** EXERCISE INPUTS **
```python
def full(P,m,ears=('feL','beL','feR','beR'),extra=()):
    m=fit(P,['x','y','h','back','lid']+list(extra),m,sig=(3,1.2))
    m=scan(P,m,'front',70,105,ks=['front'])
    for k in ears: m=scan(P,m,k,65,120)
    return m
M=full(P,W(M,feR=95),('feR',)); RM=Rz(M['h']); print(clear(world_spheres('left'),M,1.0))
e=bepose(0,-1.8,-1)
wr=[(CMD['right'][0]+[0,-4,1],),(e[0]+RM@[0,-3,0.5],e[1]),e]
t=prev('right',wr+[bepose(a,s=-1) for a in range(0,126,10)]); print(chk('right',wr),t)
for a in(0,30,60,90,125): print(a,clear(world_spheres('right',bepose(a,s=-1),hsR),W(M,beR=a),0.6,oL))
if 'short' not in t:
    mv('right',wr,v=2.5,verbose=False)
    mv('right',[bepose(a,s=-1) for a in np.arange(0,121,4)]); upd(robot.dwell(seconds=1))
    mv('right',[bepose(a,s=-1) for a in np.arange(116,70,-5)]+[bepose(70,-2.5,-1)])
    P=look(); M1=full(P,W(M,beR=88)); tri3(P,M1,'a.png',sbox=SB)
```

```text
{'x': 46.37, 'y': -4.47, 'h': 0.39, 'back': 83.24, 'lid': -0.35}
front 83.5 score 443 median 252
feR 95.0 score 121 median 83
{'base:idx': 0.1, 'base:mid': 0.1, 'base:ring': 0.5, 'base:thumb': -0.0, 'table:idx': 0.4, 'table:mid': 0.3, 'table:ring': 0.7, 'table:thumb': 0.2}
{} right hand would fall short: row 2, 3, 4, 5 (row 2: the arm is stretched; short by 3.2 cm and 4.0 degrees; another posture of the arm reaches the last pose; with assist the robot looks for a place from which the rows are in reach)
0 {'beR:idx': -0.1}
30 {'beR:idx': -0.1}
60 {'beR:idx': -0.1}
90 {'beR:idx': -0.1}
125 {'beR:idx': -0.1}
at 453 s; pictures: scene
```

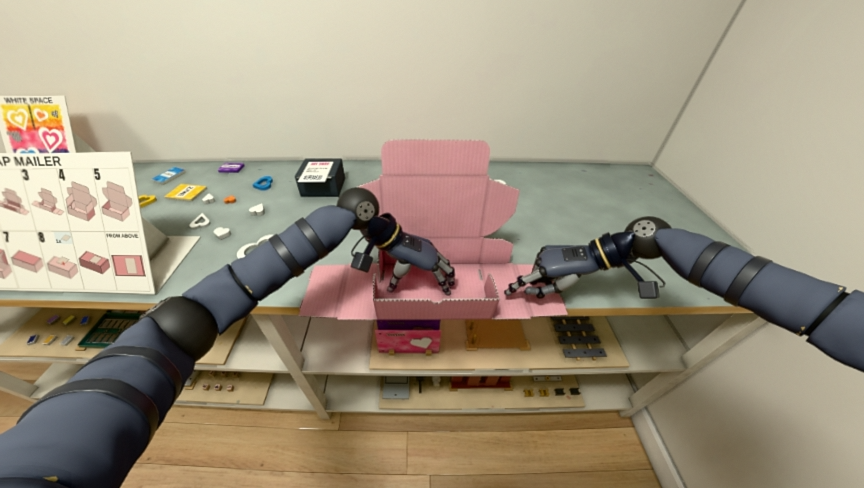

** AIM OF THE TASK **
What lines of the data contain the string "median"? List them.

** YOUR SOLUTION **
front 83.5 score 443 median 252
feR 95.0 score 121 median 83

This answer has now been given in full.